Four years later, the 6’4” guard will graduate as one of the most accomplished Yale basketball players of all time. Over his career, the men’s basketball team achieved unprecedented success, winning three Ivy League tournament championships, two conference regular season titles, and securing three NCAA tournament appearances.
He is a three-time Ivy League Defensive Player of the Year and was named the league’s 2024-2025 Player of the Year. Last season, he also recorded three triple doubles — when a player amasses double digits in points, assists, and rebounds in a game — which led the nation.
Luke Neal
A few years ago, as a highly ranked high school tennis player from Northern California, Luke Neal had several Ivy League options that offered him the chance to play tennis and pursue challenging academics. But after a 48-hour visit to New Haven, he found that it was Yale’s community that stood out to him.
“Everyone was so closely bonded,” he recalled. “It just seemed like everyone loved spending time together.”
Neal threw himself into that mentality during his four years at Yale, especially at Davenport College, which he grew to love not just for its impressive views and football-friendly courtyards but also for the opportunities for passing-through moments to turn into bonding time.
At Yale, he said, “you’re at a place where you see hundreds of names carved in the table into the walls. You realize how old and traditional it is, but how much everyone cares about each other and how close you can get.”
Joanna Ruiz
Growing up in Hollywood, Florida, Joanna Ruiz had ambitions for college — her sister, through the nonprofit college matching program QuestBridge, had gone to Stanford. But when it came time to think about possible destinations, she felt unsure about going out of state, and where she might find the right place. Then, as a high school junior, she went to QuestBridge’s college fair and heard a Yale admissions officer speak.

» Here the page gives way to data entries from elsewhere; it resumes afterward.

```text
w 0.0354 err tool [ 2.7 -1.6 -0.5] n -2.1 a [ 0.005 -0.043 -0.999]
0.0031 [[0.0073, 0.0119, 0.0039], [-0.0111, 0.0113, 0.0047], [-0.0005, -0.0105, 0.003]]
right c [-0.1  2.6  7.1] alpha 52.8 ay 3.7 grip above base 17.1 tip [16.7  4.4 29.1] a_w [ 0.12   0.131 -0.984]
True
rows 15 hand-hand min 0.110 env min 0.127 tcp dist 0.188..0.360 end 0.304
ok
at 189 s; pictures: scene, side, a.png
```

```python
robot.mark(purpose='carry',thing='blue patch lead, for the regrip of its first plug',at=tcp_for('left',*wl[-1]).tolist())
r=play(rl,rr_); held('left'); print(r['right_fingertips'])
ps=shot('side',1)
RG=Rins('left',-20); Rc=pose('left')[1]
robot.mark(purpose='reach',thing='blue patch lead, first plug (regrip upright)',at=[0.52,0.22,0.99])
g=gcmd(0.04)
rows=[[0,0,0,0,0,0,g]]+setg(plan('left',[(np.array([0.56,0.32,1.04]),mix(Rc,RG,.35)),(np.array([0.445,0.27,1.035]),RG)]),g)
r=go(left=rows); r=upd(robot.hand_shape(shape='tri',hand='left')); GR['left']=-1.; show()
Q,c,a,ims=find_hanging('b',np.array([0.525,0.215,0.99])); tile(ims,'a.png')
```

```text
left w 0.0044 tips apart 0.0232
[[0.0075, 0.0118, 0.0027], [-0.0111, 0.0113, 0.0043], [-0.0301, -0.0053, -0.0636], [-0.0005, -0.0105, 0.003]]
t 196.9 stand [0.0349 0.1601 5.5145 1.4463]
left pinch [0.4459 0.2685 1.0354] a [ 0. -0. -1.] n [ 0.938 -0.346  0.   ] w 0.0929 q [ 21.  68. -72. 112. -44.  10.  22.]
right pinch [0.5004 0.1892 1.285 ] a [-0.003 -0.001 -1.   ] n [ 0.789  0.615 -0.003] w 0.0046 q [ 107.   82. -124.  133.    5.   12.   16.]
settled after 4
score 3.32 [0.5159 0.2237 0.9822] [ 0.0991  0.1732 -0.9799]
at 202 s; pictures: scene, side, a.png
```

“Yale just felt like the most welcoming place,” said Ruiz. “The way they were engaging with us at the fair told me that they cared, and that Yale would be a good place for me to flourish.”
And in her four years here, she has — in her double major of music and American Studies; in her residential college, Jonathan Edwards (JE); and in her work across a broad range of organizations and activities on campus and beyond.
The common thread? Building, and uplifting, community.